Make No Small Dreams
Bringing with him a CEO's managerial skills and an alumnus' love for OU, Jim Gallogly takes office as the university's 14th president.
President-Designate James L. Gallogly knew he had a lot to learn before stepping into his role as 14th president of the University of Oklahoma on July 1. So, like many other summer students, he moved into residential housing and started studying. His curriculum included getting to know students, administration and faculty, along with an in-depth survey of the university’s financial and organizational structure.
Fellow Headington Hall residents were not immediately aware that the distinguished gentleman walking down the hall, folding clothes in the laundry room and eating with students at mealtimes was their new president. And that was fine with Gallogly.
“Part of the reason I’m there is to interact with students,” he says. “There’s no better way for me to get to know them than to sit down and have dinner with them or talk with them in the halls. I’m just one of the people in the dorm now.”
Not for much longer. As some 22,000 students return to campus this fall, Gallogly will be there to greet them. For the first time, he will preside over Freshman Convocation in August, which, with characteristic efficiency, will double as his inauguration ceremony.
Inside the College of Engineering that bears his name, Gallogly is recognized as a generous donor and creative problem solver – a trait he exhibited during 29 years of executive roles at Phillips Petroleum Co., ConocoPhillips and Chevron Phillips Chemical Co. In 2009, after running every unit at ConocoPhillips at some point in his career, he took on the challenge of a lifetime as CEO of an international company that had entered bankruptcy several months before.
The turnaround of LyondellBasell from Chapter 11 to one of the largest and most profitable petrochemical companies in the world was a hot topic in publications from Forbes to the Wall Street Journal.
“When reporters would come and ask for my story, I would say, ‘This is not about me or a handful of managers. It’s about 13,000 people who took back their company,’” says Gallogly. “Our employees proved to the world that they had the skills to go from worst to first with the right plan and some encouragement. Whether it’s a university or a company, it’s going to take all of us.”
Early Life
Gallogly was born in Newfoundland, Canada, where his father was stationed as a communications specialist with the U.S. Air Force.
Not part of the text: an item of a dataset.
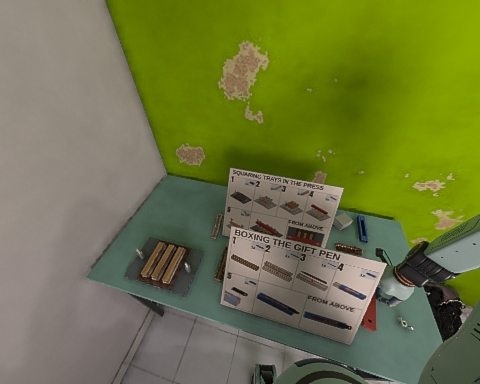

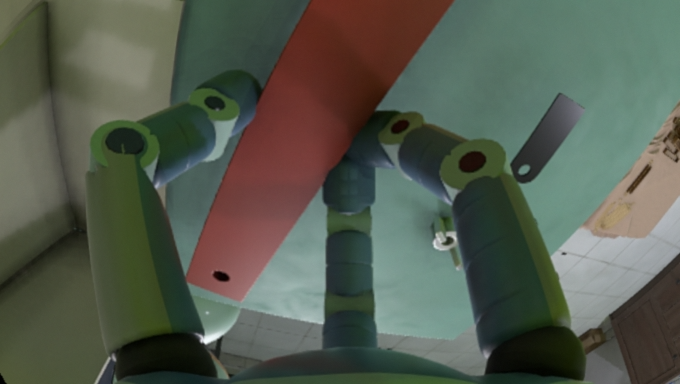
The second of 10 children, Jim grew up in a close-knit family that relied on each other as they were transferred across the United States. Most of his elementary years were spent in Fairbanks and Anchorage, Alaska, but his education began in a one-room schoolhouse in Iowa.
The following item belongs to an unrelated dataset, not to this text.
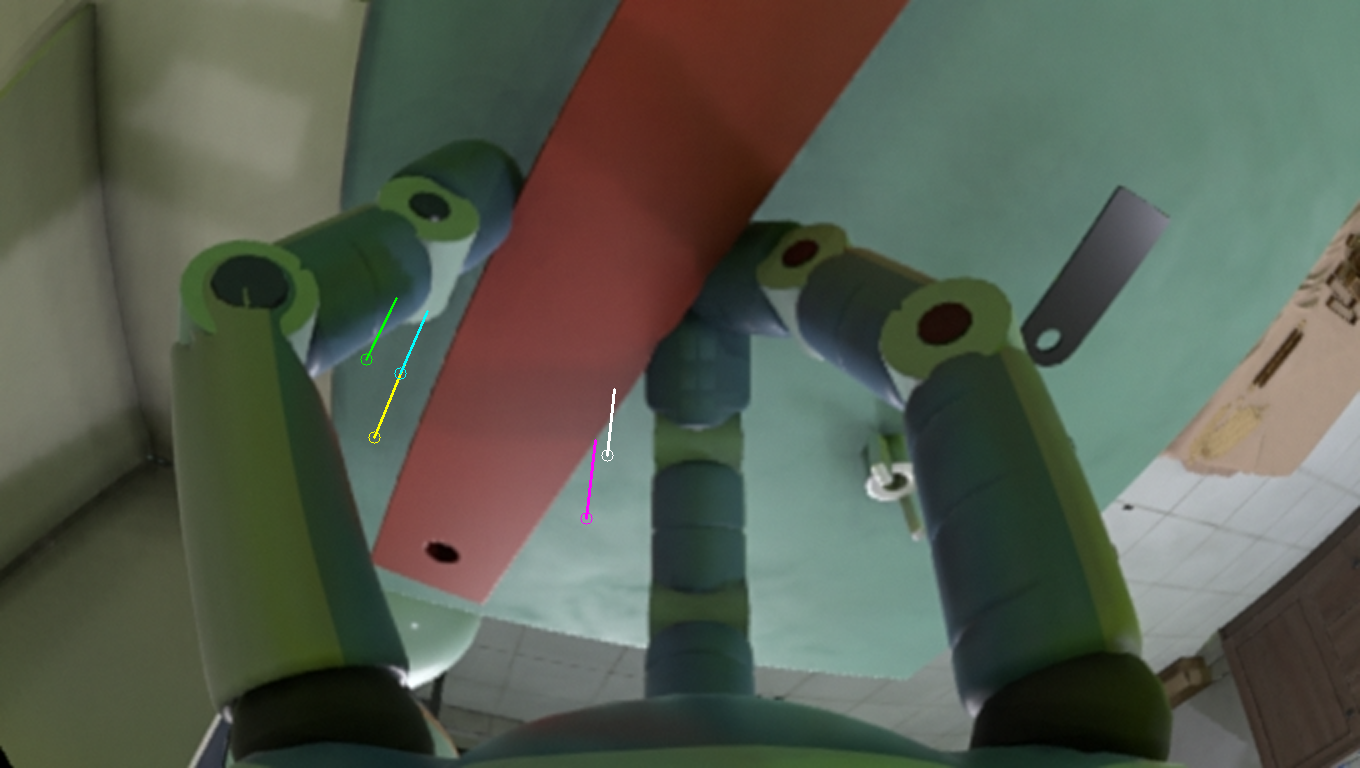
“I had farming grandparents,” Gallogly says proudly. “We moved into a trailer on their land outside Geneva when my father was stationed in Korea. There was no kindergarten, so I started first grade at 5. I also learned to drive a tractor at an early age – I had to stand up to work the clutch.”
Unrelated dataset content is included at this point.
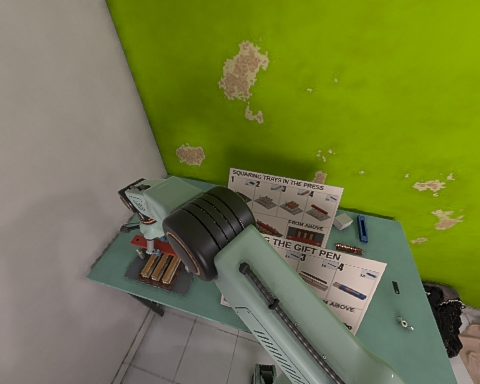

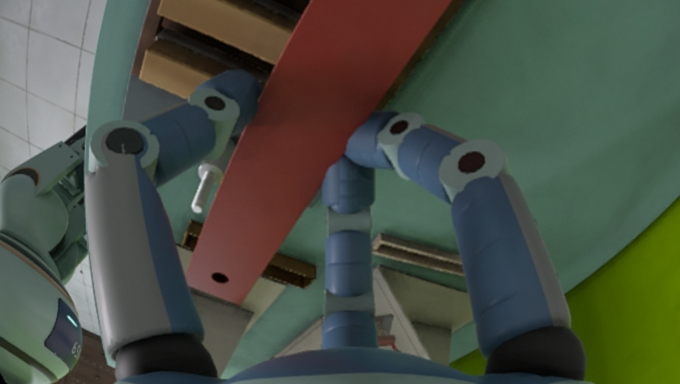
The Galloglys eventually made their home in Colorado Springs, Colo., with five boys sharing a bedroom. When Jim’s dad retired from the Air Force, he decided to use his G.I. Bill to fulfill his lifelong dream of becoming a teacher. The University of Colorado had just opened its Colorado Springs campus and Tommy Gallogly was one of its first students.
“Dad took double loads of classes and graduated in two and a half years,” recalls Gallogly.
Then, he began teaching at his son’s high school. “It was the ’60s and I wondered what students would think of Senior Master Sergeant Gallogly with his military haircut and strict discipline, but I need not have worried. Many students told me he was the best teacher they ever had.”
College Years
During his senior year of high school, Jim was awarded a congressional appointment to the U.S. Air Force Academy in Colorado Springs, but when the physical revealed he was color-blind he knew he could never fly.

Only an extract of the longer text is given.